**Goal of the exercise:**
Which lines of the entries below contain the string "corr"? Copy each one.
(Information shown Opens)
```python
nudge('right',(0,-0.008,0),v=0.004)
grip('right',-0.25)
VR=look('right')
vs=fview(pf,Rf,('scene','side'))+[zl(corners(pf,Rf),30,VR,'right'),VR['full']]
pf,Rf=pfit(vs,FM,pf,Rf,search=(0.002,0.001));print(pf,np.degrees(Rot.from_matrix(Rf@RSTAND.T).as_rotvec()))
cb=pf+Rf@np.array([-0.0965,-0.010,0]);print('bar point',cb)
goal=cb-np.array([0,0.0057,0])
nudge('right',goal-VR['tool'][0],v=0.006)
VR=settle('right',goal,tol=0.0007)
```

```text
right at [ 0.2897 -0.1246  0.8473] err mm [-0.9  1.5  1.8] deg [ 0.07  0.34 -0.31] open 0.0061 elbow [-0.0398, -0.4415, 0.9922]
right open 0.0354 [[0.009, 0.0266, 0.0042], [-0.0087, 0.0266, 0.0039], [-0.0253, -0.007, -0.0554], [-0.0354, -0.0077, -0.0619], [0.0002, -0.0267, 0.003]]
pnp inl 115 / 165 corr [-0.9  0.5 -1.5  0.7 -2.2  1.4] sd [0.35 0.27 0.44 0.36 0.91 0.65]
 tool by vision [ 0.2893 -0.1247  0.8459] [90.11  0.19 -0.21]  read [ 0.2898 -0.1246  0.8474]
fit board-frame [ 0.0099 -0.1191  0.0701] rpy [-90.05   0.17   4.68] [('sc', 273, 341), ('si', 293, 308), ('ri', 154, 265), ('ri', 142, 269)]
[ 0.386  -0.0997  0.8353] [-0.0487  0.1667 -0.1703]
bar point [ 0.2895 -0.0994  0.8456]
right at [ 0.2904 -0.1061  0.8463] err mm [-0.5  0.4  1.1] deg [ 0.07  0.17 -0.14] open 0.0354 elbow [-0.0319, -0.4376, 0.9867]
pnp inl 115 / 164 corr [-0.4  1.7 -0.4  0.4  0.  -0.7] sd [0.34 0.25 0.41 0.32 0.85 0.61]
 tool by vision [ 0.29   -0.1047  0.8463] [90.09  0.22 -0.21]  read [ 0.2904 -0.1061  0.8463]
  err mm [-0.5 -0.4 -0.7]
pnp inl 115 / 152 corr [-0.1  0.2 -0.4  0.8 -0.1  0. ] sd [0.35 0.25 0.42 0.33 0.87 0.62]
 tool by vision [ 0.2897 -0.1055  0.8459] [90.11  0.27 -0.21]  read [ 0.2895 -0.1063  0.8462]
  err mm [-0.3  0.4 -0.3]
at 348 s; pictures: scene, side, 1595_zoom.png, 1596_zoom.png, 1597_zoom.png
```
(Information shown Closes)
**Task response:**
pnp inl 115 / 165 corr [-0.9  0.5 -1.5  0.7 -2.2  1.4] sd [0.35 0.27 0.44 0.36 0.91 0.65]
pnp inl 115 / 164 corr [-0.4  1.7 -0.4  0.4  0.  -0.7] sd [0.34 0.25 0.41 0.32 0.85 0.61]
pnp inl 115 / 152 corr [-0.1  0.2 -0.4  0.8 -0.1  0. ] sd [0.35 0.25 0.42 0.33 0.87 0.62]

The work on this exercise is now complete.